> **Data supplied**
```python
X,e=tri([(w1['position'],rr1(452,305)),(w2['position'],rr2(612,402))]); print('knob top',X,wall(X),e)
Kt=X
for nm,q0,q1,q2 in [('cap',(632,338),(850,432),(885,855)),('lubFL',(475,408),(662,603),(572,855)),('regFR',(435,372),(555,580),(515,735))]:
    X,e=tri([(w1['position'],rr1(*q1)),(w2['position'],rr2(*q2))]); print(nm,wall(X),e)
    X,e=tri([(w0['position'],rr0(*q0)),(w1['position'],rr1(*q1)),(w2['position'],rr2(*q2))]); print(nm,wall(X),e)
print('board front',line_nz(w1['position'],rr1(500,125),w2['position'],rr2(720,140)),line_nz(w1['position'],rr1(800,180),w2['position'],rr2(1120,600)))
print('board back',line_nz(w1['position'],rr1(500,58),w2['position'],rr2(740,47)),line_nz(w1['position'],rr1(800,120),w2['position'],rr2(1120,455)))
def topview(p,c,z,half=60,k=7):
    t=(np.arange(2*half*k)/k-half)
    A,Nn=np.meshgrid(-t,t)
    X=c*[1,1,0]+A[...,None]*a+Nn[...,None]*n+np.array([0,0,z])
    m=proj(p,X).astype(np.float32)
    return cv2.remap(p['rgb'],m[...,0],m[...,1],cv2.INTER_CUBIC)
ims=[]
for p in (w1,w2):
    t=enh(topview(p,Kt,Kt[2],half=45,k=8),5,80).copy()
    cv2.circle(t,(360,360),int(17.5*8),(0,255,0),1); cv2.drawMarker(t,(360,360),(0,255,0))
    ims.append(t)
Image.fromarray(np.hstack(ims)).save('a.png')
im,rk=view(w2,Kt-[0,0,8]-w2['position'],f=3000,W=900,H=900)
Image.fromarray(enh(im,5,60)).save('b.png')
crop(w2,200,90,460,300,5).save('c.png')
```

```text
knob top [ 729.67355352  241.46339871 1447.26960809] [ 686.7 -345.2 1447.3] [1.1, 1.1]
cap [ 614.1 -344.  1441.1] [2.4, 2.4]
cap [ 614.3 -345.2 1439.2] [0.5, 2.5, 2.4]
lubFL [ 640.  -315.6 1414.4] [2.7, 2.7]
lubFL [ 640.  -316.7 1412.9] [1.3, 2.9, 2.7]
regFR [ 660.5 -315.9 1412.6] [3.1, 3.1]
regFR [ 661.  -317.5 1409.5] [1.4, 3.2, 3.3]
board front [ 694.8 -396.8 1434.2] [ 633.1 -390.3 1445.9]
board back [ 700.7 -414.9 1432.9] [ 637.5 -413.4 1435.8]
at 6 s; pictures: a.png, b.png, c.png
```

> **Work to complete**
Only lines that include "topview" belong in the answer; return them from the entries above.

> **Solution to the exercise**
def topview(p,c,z,half=60,k=7):
    t=enh(topview(p,Kt,Kt[2],half=45,k=8),5,80).copy()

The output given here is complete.